Louis Vaupel is one of America’s well-known 19th-century glass artisans. He has long been admired for the superbly designed and executed engravings that he made for the New England Glass Company for more than three decades. Founded in 1812 in East Cambridge, Massachusetts, the glassworks produced wares of the highest quality, including free blown, mold blown, cut, engraved, and art glass. Vaupel’s tenure began there in 1851, within a few months of his emigration from the Prussian kingdom of Hanover. There he would perfect his expertise in engraving a design into glass with a rapidly spinning copper wheel fed with abrasives. The wheel presses the abrasive against the glass so that it removes the surface by grinding.
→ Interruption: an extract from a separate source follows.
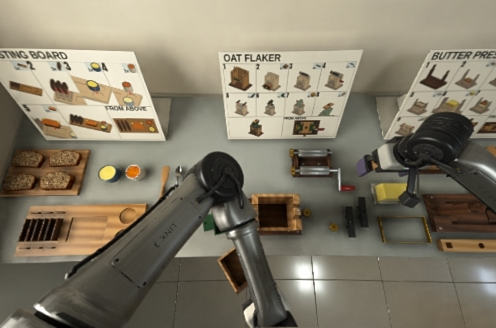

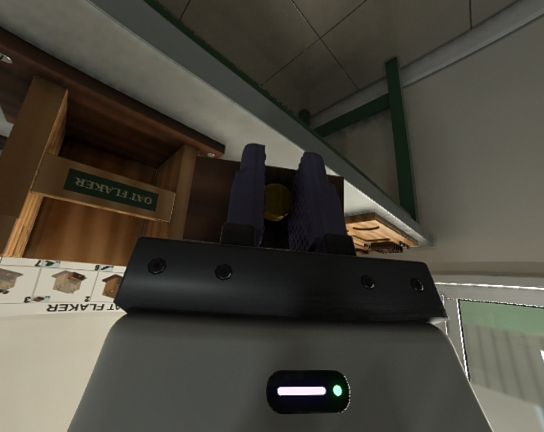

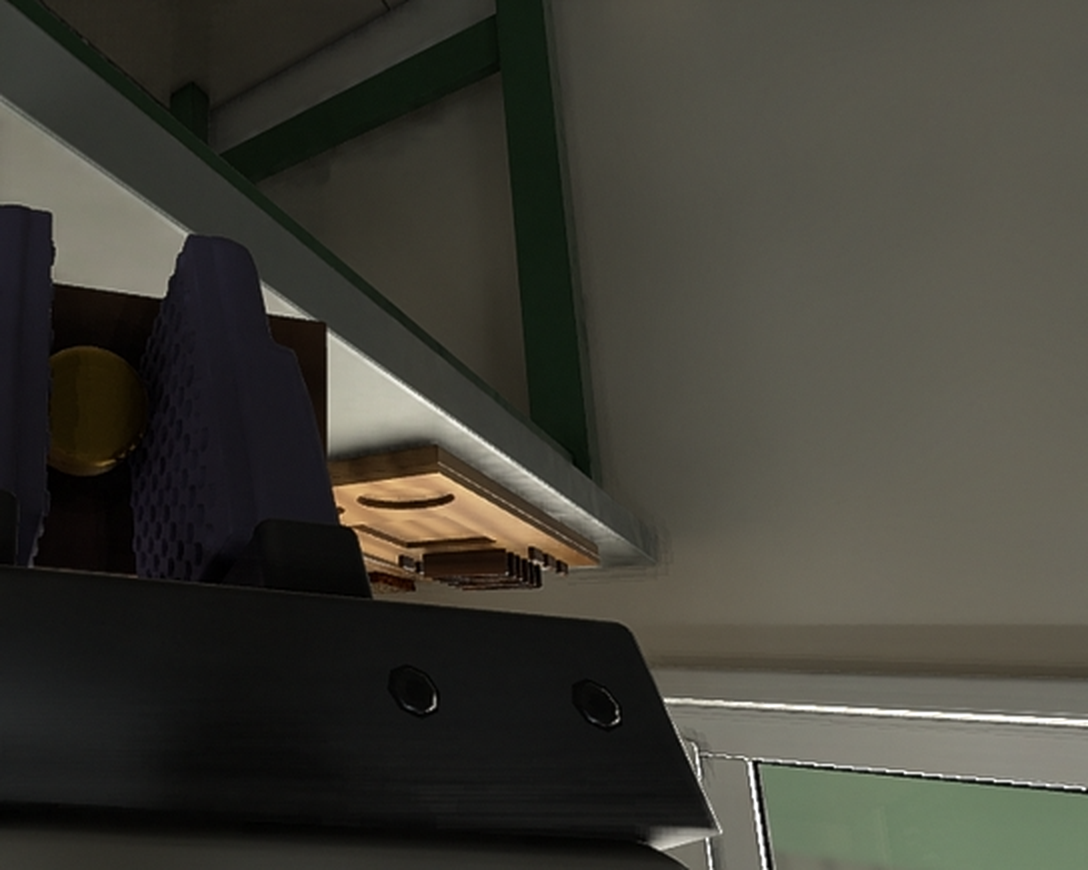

In recognition of his exceptional talent, three years later he was designated “First Engraver.”

Another factor that has contributed to Vaupel’s reputation is the existence of a family archive that records in remarkable detail his life and industry. This elegant goblet is engraved with the initials “ES” for Vaupel’s daughter Emilie (b. 1858) and postdates her marriage to William Schuebeler in 1882.

Related examples: Museum of Fine Arts, Boston, The Toledo Museum of Art, the Saint Louis Art Museum, and the New Orleans Museum of Art.


ProvenanceFamily of Louis Vaupel; Dorothy-Lee Jones, East Baldwin, Maine; [W. M. Schwind, Jr. Antiques and Fine Art, Yarmouth, Maine]; purchased by MFAH, 2011.
Inscriptions, Signatures and Marks
on bottom in black paint " 99.3.1 "
on bottom radiating from center in black " NASH 3 "
on bottome red ink illegible and mostly removed
in center of cartouche, the initials ES

Cataloguing data may change with further research.